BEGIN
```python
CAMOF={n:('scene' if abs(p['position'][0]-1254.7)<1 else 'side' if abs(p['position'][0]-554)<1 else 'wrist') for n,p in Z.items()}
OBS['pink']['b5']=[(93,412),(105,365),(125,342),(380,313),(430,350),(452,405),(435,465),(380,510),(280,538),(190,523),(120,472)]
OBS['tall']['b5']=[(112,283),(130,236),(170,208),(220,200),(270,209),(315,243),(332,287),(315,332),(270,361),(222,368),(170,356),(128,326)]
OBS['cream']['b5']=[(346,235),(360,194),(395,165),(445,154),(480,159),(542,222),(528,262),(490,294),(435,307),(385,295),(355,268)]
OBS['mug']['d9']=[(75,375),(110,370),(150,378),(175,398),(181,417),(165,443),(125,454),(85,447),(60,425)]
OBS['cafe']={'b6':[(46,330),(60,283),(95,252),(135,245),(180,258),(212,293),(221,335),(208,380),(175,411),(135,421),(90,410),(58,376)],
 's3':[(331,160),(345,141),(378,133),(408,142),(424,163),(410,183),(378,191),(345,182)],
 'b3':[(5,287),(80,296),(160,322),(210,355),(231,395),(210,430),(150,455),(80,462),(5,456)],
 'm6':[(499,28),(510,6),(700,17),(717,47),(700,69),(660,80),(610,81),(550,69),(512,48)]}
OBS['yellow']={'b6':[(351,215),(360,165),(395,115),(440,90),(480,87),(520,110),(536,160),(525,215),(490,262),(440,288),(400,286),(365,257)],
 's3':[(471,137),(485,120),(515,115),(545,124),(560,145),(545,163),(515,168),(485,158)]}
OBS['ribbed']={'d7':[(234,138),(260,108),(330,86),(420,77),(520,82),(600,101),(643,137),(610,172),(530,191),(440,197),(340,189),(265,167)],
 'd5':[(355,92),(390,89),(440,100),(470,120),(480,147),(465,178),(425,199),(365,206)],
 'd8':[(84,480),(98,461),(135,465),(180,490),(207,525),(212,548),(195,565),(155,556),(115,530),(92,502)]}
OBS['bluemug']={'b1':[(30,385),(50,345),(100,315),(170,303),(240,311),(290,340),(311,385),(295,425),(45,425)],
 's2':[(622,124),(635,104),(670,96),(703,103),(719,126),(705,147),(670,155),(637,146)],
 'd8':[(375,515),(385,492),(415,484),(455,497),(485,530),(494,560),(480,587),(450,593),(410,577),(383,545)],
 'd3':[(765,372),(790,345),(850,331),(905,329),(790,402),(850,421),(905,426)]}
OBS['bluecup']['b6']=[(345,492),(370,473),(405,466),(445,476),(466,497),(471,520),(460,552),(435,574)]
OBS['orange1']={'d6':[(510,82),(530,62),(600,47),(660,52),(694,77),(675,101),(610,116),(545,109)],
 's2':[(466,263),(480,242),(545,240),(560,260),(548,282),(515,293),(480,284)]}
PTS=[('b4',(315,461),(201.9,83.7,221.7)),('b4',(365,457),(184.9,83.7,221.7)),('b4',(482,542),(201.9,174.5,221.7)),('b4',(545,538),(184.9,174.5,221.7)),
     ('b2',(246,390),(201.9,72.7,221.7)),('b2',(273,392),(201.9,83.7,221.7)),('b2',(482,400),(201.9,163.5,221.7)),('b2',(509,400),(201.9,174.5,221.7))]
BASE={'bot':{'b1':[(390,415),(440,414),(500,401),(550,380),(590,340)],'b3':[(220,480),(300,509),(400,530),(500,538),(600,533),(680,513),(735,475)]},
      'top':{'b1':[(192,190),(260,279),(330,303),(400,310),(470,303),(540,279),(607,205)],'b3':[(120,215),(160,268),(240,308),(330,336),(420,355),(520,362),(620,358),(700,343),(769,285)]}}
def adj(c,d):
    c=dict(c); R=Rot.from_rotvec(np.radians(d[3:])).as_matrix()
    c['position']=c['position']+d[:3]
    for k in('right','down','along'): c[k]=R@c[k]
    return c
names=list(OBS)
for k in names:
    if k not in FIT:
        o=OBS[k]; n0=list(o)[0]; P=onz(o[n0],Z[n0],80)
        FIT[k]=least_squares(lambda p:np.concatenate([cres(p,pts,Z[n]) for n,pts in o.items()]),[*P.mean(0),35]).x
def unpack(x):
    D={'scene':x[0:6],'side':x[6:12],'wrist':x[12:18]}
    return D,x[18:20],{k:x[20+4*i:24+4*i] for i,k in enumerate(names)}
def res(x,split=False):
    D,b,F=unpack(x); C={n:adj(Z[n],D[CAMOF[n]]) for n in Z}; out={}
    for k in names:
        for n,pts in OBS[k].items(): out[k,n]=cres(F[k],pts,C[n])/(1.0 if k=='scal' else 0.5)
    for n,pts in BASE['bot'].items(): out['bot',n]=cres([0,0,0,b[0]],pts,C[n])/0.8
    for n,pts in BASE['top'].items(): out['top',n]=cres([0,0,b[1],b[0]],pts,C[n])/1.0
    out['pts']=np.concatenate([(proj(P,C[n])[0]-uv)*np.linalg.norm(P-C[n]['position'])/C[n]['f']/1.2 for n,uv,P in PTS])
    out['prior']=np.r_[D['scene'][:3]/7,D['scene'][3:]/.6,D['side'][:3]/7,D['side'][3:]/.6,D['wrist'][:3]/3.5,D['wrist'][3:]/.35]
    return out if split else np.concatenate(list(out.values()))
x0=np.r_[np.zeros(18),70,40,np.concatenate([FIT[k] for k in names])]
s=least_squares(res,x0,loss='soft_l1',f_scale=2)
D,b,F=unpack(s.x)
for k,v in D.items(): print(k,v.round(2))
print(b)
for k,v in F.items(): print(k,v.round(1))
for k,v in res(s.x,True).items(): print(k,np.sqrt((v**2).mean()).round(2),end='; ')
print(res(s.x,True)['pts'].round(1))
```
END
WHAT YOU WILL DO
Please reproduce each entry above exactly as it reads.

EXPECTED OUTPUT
```python
CAMOF={n:('scene' if abs(p['position'][0]-1254.7)<1 else 'side' if abs(p['position'][0]-554)<1 else 'wrist') for n,p in Z.items()}
OBS['pink']['b5']=[(93,412),(105,365),(125,342),(380,313),(430,350),(452,405),(435,465),(380,510),(280,538),(190,523),(120,472)]
OBS['tall']['b5']=[(112,283),(130,236),(170,208),(220,200),(270,209),(315,243),(332,287),(315,332),(270,361),(222,368),(170,356),(128,326)]
OBS['cream']['b5']=[(346,235),(360,194),(395,165),(445,154),(480,159),(542,222),(528,262),(490,294),(435,307),(385,295),(355,268)]
OBS['mug']['d9']=[(75,375),(110,370),(150,378),(175,398),(181,417),(165,443),(125,454),(85,447),(60,425)]
OBS['cafe']={'b6':[(46,330),(60,283),(95,252),(135,245),(180,258),(212,293),(221,335),(208,380),(175,411),(135,421),(90,410),(58,376)],
 's3':[(331,160),(345,141),(378,133),(408,142),(424,163),(410,183),(378,191),(345,182)],
 'b3':[(5,287),(80,296),(160,322),(210,355),(231,395),(210,430),(150,455),(80,462),(5,456)],
 'm6':[(499,28),(510,6),(700,17),(717,47),(700,69),(660,80),(610,81),(550,69),(512,48)]}
OBS['yellow']={'b6':[(351,215),(360,165),(395,115),(440,90),(480,87),(520,110),(536,160),(525,215),(490,262),(440,288),(400,286),(365,257)],
 's3':[(471,137),(485,120),(515,115),(545,124),(560,145),(545,163),(515,168),(485,158)]}
OBS['ribbed']={'d7':[(234,138),(260,108),(330,86),(420,77),(520,82),(600,101),(643,137),(610,172),(530,191),(440,197),(340,189),(265,167)],
 'd5':[(355,92),(390,89),(440,100),(470,120),(480,147),(465,178),(425,199),(365,206)],
 'd8':[(84,480),(98,461),(135,465),(180,490),(207,525),(212,548),(195,565),(155,556),(115,530),(92,502)]}
OBS['bluemug']={'b1':[(30,385),(50,345),(100,315),(170,303),(240,311),(290,340),(311,385),(295,425),(45,425)],
 's2':[(622,124),(635,104),(670,96),(703,103),(719,126),(705,147),(670,155),(637,146)],
 'd8':[(375,515),(385,492),(415,484),(455,497),(485,530),(494,560),(480,587),(450,593),(410,577),(383,545)],
 'd3':[(765,372),(790,345),(850,331),(905,329),(790,402),(850,421),(905,426)]}
OBS['bluecup']['b6']=[(345,492),(370,473),(405,466),(445,476),(466,497),(471,520),(460,552),(435,574)]
OBS['orange1']={'d6':[(510,82),(530,62),(600,47),(660,52),(694,77),(675,101),(610,116),(545,109)],
 's2':[(466,263),(480,242),(545,240),(560,260),(548,282),(515,293),(480,284)]}
PTS=[('b4',(315,461),(201.9,83.7,221.7)),('b4',(365,457),(184.9,83.7,221.7)),('b4',(482,542),(201.9,174.5,221.7)),('b4',(545,538),(184.9,174.5,221.7)),
     ('b2',(246,390),(201.9,72.7,221.7)),('b2',(273,392),(201.9,83.7,221.7)),('b2',(482,400),(201.9,163.5,221.7)),('b2',(509,400),(201.9,174.5,221.7))]
BASE={'bot':{'b1':[(390,415),(440,414),(500,401),(550,380),(590,340)],'b3':[(220,480),(300,509),(400,530),(500,538),(600,533),(680,513),(735,475)]},
      'top':{'b1':[(192,190),(260,279),(330,303),(400,310),(470,303),(540,279),(607,205)],'b3':[(120,215),(160,268),(240,308),(330,336),(420,355),(520,362),(620,358),(700,343),(769,285)]}}
def adj(c,d):
    c=dict(c); R=Rot.from_rotvec(np.radians(d[3:])).as_matrix()
    c['position']=c['position']+d[:3]
    for k in('right','down','along'): c[k]=R@c[k]
    return c
names=list(OBS)
for k in names:
    if k not in FIT:
        o=OBS[k]; n0=list(o)[0]; P=onz(o[n0],Z[n0],80)
        FIT[k]=least_squares(lambda p:np.concatenate([cres(p,pts,Z[n]) for n,pts in o.items()]),[*P.mean(0),35]).x
def unpack(x):
    D={'scene':x[0:6],'side':x[6:12],'wrist':x[12:18]}
    return D,x[18:20],{k:x[20+4*i:24+4*i] for i,k in enumerate(names)}
def res(x,split=False):
    D,b,F=unpack(x); C={n:adj(Z[n],D[CAMOF[n]]) for n in Z}; out={}
    for k in names:
        for n,pts in OBS[k].items(): out[k,n]=cres(F[k],pts,C[n])/(1.0 if k=='scal' else 0.5)
    for n,pts in BASE['bot'].items(): out['bot',n]=cres([0,0,0,b[0]],pts,C[n])/0.8
    for n,pts in BASE['top'].items(): out['top',n]=cres([0,0,b[1],b[0]],pts,C[n])/1.0
    out['pts']=np.concatenate([(proj(P,C[n])[0]-uv)*np.linalg.norm(P-C[n]['position'])/C[n]['f']/1.2 for n,uv,P in PTS])
    out['prior']=np.r_[D['scene'][:3]/7,D['scene'][3:]/.6,D['side'][:3]/7,D['side'][3:]/.6,D['wrist'][:3]/3.5,D['wrist'][3:]/.35]
    return out if split else np.concatenate(list(out.values()))
x0=np.r_[np.zeros(18),70,40,np.concatenate([FIT[k] for k in names])]
s=least_squares(res,x0,loss='soft_l1',f_scale=2)
D,b,F=unpack(s.x)
for k,v in D.items(): print(k,v.round(2))
print(b)
for k,v in F.items(): print(k,v.round(1))
for k,v in res(s.x,True).items(): print(k,np.sqrt((v**2).mean()).round(2),end='; ')
print(res(s.x,True)['pts'].round(1))
```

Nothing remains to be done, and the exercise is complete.